When buyers purchase cooperative housing, they're not buying real estate as most homeowners understand it. Instead, co-op buyers become shareholders in a corporation that owns the building in which they live. This unique form of ownership makes some co-ops prestigious and quite exclusive. The Dakota, where John Lennon and Yoko Ono once lived in New York City, is one such example.
Co-ops offer shareholders several ownership features that are unlike any other real estate experience. Many co-ops don't permit shareholders to secure mortgages – and that's OK, because many banks won't lend to them anyway. That's because the success or failure of a co-op falls squarely on the shoulders of its shareholders who should remain solvent at all times.
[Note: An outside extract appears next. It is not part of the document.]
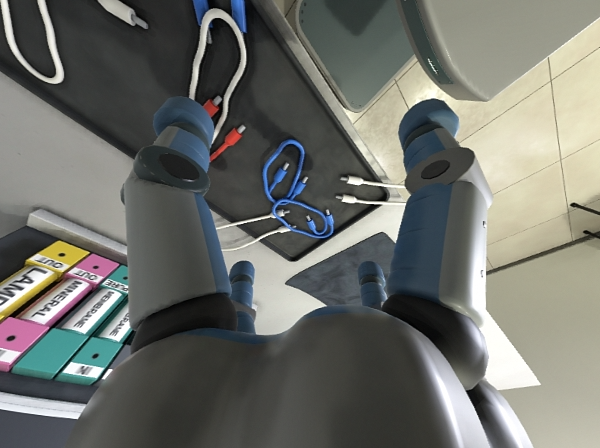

Cooperative housing boards, comprised of shareholder volunteers, vote on whether or not to allow shareholder transfers and they vet applicants' finances (and reputations) vigorously.
Because co-ops are considered personal property, ownership transfers aren't recorded (unless the entire building is sold). Celebrities and other high-net worth buyers who have privacy concerns appreciate this arrangement. Because a cooperative building is taxed as one entity instead of several smaller units, this frequently results in lower property taxes for its residents, in addition to reduced purchase costs.
On a day-to-day basis, living in a co-op is just like living in any other apartment. Residents share common areas and amenities ranging from the basic to the luxurious. They pay maintenance fees that cover indoor and outdoor maintenance, staff salaries (including doormen and superintendents) and major upgrades and repairs. It may also include utilities such as water, television, and waste management as well as insurance.
The corporation that owns the building usually operates as a nonprofit or not-for-profit organization. The board may use excess funds toward improvements or maintenance or it may give those funds back to its shareholders.